Yunish melayang cepat meninggalkan menara stasiun klimatologi. Kali ini langit berwarna biru muda dengan sinar bergaris-garis yang redup. Awan putih bersemai lembut. Nod agak bingung dengan pemandangan tadi. Tapi dia tak mau mempermasalahkannya. Lebih baik dinikmati saja, pikirnya.

“Bukankah tadi masih pagi?” Nod seraya memandang ke langit yang biru, menjelang petang.

“Sehari di Luxavar sama dengan 12 jam di daratan,” jawab Fibrela.

“Jadi, kalian makan berapa kali sehari?” tanya Nod yang membuat Fibrela kesal lagi.

“Ternyata benar ya, penghuni daratan sangat menyukai proses makan.”

“Memangnya kenapa? Kalian punya waktu dua kali lebih cepat daripada di daratan. Wajar saja jika aku bertanya tentang hal yang vital ini.”

“Kami tidak memiliki jam makan yang tetap. Biasa kami makan dua kali sehari.” Fibrela menarik setirnya sambil sesekali meladeni komentar dari Nod.

“Berarti seharusnya umurmu menjadi lebih tua?” tanya Nod kembali dengan pertanyaan barunya.

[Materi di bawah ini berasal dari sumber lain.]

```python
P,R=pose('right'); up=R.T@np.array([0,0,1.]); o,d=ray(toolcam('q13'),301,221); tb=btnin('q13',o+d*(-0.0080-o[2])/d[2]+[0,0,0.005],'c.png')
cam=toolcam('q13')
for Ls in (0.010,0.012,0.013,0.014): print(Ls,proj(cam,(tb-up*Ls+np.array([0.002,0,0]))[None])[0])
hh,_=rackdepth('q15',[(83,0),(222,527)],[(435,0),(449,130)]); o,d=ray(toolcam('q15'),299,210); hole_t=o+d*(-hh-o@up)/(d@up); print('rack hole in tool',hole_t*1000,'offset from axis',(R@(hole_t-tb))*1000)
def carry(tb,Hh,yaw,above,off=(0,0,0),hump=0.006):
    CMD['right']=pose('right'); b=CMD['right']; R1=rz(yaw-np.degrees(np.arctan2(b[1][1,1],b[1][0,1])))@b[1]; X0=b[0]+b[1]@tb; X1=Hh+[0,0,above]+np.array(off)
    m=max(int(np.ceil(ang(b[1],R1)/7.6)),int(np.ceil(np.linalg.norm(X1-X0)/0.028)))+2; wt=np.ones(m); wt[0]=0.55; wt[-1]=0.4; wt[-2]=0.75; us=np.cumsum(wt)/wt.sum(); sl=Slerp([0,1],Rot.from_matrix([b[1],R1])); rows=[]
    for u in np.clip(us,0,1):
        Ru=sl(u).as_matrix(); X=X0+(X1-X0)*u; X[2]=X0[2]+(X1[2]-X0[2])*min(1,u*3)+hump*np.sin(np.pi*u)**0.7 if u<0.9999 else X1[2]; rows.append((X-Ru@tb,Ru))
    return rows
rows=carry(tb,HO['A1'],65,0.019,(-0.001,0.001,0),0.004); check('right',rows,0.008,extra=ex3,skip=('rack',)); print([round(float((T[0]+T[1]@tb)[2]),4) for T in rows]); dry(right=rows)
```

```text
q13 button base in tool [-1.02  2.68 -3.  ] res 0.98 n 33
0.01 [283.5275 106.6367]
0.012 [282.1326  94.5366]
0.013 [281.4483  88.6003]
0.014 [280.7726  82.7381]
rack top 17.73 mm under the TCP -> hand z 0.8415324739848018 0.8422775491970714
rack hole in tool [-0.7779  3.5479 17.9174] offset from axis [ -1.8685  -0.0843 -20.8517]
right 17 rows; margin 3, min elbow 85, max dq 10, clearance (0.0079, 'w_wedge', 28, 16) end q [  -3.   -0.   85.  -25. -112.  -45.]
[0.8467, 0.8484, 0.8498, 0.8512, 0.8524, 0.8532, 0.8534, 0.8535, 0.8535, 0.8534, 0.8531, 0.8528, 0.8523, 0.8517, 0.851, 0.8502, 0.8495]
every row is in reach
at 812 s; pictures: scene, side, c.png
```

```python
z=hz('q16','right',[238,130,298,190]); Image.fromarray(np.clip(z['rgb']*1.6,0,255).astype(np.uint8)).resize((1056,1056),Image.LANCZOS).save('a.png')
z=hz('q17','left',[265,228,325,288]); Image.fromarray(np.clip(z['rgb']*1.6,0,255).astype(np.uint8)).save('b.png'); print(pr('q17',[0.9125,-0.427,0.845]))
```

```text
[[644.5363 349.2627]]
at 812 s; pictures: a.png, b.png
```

“Tidak. Kami memiliki 60 hari dalam satu bulan,” jawab Fibrela.

Yunish melaju pelan dan rendah mendekati pusat kota. Kali ini Louie yang mengemudikan yunish.

“Kita kembali ke Balorop lagi?” tanya Nod.

Fibrela berpikir sejenak sebelum akhirnya mengatakan, “Ya. Aku tidak punya waktu untuk ke xefle. Ada rapat penting yang harus kuhadiri dan aku belum menemukan Paerovy sampai sekarang.”

Nod mengangguk sambil menyeka bercak cairan jingga di celananya yang belum mau lepas walau sudah diusap berulang kali.

“Kau bisa membersihkan diri di ruanganku nanti,” timpal Fibrela yang sudah menebak ketidaknyamanan yang disiratkan Nod. Hanya sebagian tubuhnya yang berhasil dibersihkan dengan handuk pemberian Louie tadi.